Tuesday, February 07, 2006

It's all my own fault!

I knew it.

I had seen it coming through my way but I did nothing to even protect myself, let alone to put a stop to it to avoid a severe heartbreak. I blindly let the troubles coming through me instead, and blindly wished that things would naturally changed to what I wanted them to be.

Funny that I thought I could handle the situation while I, in the first place, was actually sitting there in my very own comfort zone merrily watching the fate taking over my happiness out of my way. I didn't have the strong will, the power that I needed most to firmly hold and protect what I treasured most in my life and what I supposed was mine.

And now, struggling alone is myself, facing the fact that I had actually lost in the battle of defending what I believed was mine, mine alone.

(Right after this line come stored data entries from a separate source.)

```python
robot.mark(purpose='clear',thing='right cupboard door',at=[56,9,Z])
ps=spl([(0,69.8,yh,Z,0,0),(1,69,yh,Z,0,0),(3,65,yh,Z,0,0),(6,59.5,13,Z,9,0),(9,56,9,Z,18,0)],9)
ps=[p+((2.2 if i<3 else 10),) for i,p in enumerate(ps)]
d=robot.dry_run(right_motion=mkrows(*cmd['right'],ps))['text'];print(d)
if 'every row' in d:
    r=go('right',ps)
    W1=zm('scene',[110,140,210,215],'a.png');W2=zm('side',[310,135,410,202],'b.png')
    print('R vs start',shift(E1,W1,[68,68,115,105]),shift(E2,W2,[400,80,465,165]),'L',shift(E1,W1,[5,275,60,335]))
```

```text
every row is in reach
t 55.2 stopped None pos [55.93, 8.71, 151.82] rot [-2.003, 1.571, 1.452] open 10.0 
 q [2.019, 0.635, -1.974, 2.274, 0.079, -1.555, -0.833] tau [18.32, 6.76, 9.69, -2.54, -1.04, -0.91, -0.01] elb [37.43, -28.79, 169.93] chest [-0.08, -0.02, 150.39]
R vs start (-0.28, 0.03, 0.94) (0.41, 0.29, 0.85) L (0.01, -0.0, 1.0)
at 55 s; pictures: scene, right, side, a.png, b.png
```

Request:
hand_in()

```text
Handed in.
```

I led myself to believe that I am the one, always the only one, forever and ever. In my most conscious mind I foolishly let myself believed that hearts could never change.

How I was wrong....

Now that everything is gone.....

2 comments:

she-blocks said...

hey zhariz. blogged hop from awan's place. ermm...sometimes, what we thought is not actually the real thing.

gotta be extra sensitive over stuff, alrite? you take care and take time to be sad. you'll be waking up one day, being happy and cheery and all. i haven't had that day ey, though.

take care..

awan said...

time will heal. but you must help urself too ...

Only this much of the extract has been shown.